Para que se considere prequestionada a questão de Direito Constitucional ou Federal, deve o tema ter sido examinado na decisão que se pretende impugnar, por recurso extraordinário ou especial. Caso, embora suscitada previamente pelas partes, haja omissão a respeito da questão, devem ser opostos Embargos de Declaração.
A jurisprudência do Superior Tribunal de Justiça é no sentido de que, rejeitados tais Embargos de Declaração, não poderá o Recurso Especial versar sobre a questão federal não examinada no tribunal de origem, devendo a parte alegar, em seu recurso, violação ao artigo 535, inciso II do Código de Processo Civil. Essa orientação, consolidada na Súmula 211 daquele tribunal, significou um afastamento do que o Supremo Tribunal Federal vinha decidindo até então, com base no que dispõe em sua Súmula 356: opostos embargos de declaração, considera-se prequestionada a questão, ainda que não suprida a omissão pelo tribunal local.[1] Trata-se daquilo que se convencionou chamar de “prequestionamento ficto”.
Ambos os tribunais reconhecem a existência de tal divergência.[2]
Há, aí, o primeiro problema: embora tenham objetos distintos (essa afirmação não é isenta de críticas, como apontei no texto anterior da coluna), o sentido dos artigos 102, inciso III e 105, inciso III da Constituição é o mesmo.

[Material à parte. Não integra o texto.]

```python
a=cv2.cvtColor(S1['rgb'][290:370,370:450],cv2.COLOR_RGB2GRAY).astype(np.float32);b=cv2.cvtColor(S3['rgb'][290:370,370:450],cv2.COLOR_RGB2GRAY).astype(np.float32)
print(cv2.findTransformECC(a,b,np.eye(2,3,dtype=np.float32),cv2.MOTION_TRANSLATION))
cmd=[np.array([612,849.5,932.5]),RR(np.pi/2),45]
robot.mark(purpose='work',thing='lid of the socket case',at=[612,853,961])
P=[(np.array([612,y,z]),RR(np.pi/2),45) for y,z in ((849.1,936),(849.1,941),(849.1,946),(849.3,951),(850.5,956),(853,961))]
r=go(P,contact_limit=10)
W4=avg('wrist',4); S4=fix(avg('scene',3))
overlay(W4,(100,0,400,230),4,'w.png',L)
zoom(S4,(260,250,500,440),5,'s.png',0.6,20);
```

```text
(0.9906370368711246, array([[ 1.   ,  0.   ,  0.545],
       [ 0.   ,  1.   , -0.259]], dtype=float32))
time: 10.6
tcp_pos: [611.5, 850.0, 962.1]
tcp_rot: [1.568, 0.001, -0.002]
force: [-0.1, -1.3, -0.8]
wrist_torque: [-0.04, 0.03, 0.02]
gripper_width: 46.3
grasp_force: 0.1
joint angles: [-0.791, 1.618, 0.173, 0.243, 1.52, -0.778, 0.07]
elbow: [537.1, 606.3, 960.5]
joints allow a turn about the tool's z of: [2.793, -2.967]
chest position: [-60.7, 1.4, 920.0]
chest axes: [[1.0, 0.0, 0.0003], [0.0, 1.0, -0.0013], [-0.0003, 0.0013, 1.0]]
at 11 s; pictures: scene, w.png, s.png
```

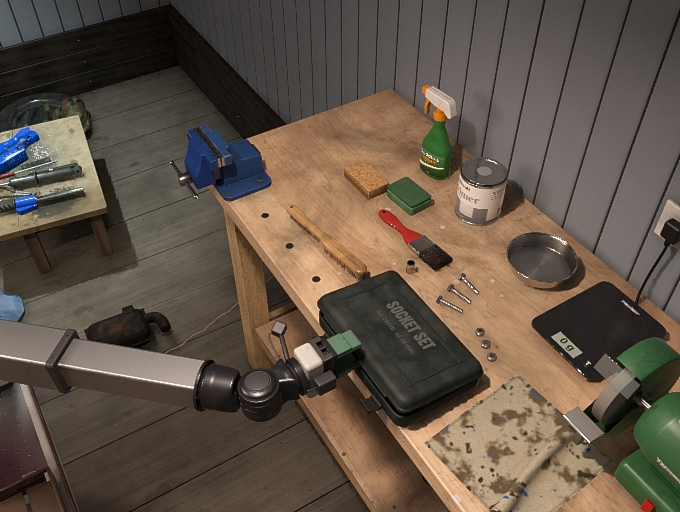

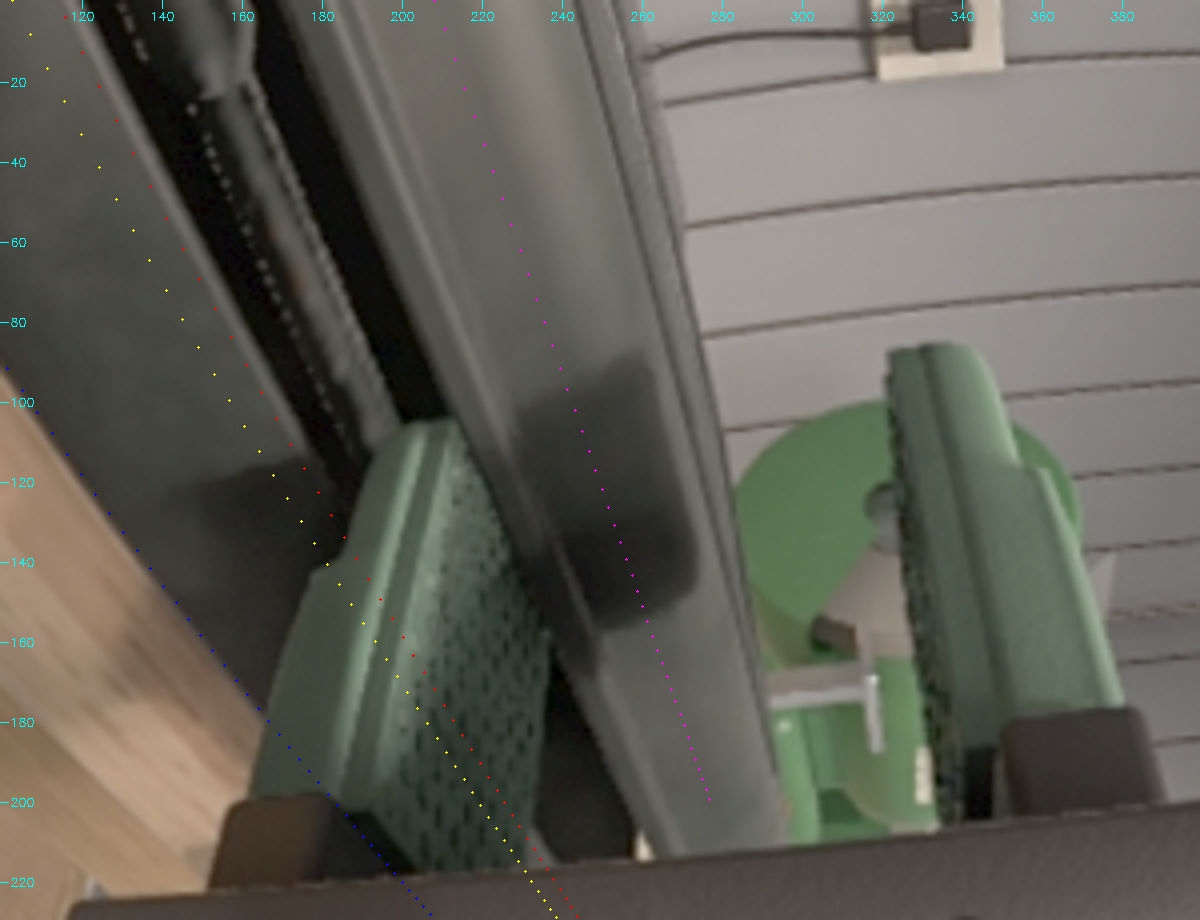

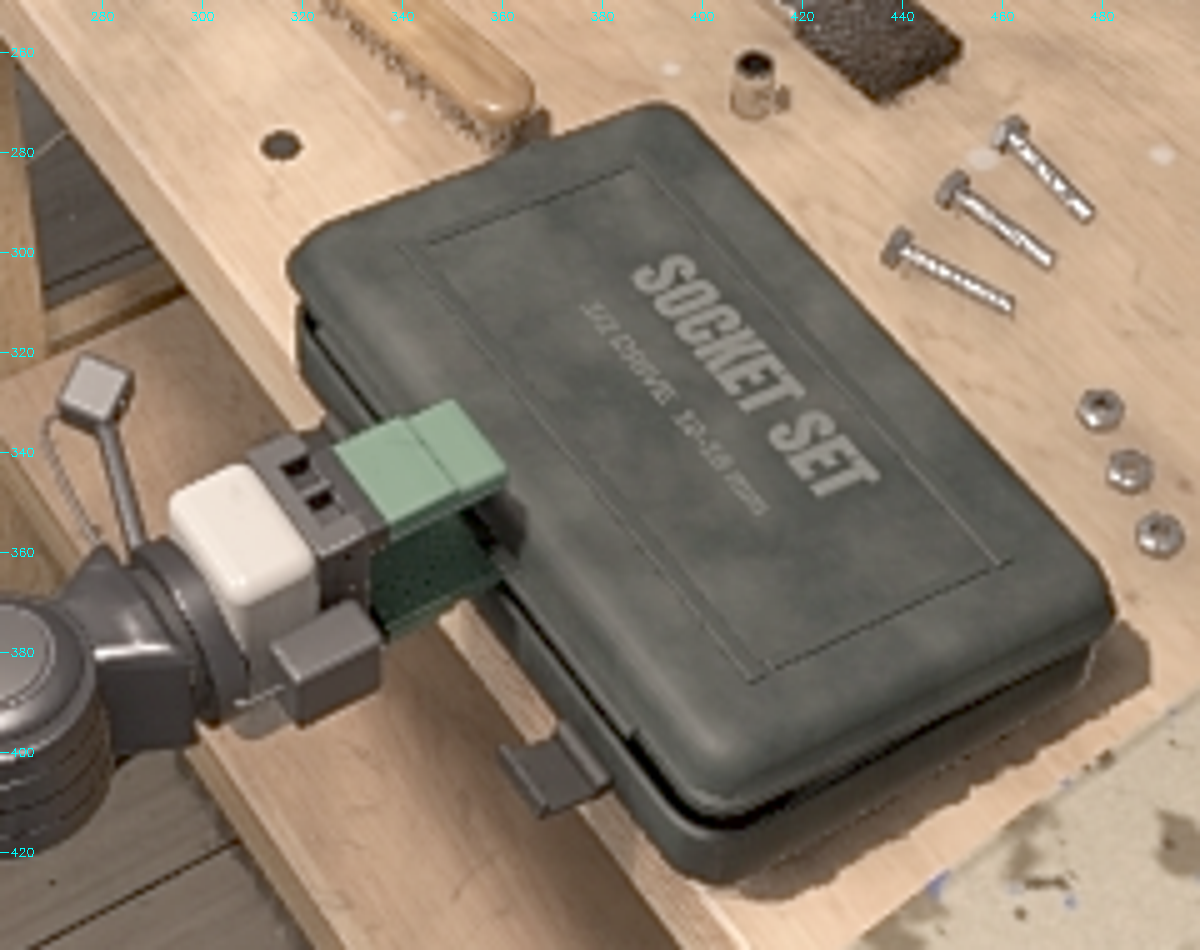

É inadmissível, diante disso, que os tribunais superiores adotem orientação diferente, a respeito da configuração do prequestionamento.
Mais recentemente, alguns julgados proferidos pelo Supremo Tribunal Federal têm se afastado da orientação que, antes, era pacífica, nesse tribunal, não mais admitindo o denominado “prequestionamento ficto.[3] As decisões que adotam esse novo entendimento, porém, não deixam claras as razões dessa viragem jurisprudencial.
Aqui, estamos diante do segundo problema: aparentemente, ensaia-se, no Supremo Tribunal Federal, o abandono da doutrina do “prequestionamento ficto”, e tenderá esse tribunal a aproximar-se da orientação firmada pelo Superior Tribunal de Justiça, em sua Súmula 211.
O que justificou, contudo, essa mudança de entendimento a respeito do tema? Não se tem notícia de alteração na Constituição ou na lei, no que se refere ao assunto. Se o entendimento adotado anteriormente pelo Supremo Tribunal Federal era errado — eu, pessoalmente, entendo que a doutrina do “prequestiomento ficto” é contrária à Constituição[4] —, o abandono de tal orientação não poderia ser realizado, sem que se expressassem as razões que levariam à mudança.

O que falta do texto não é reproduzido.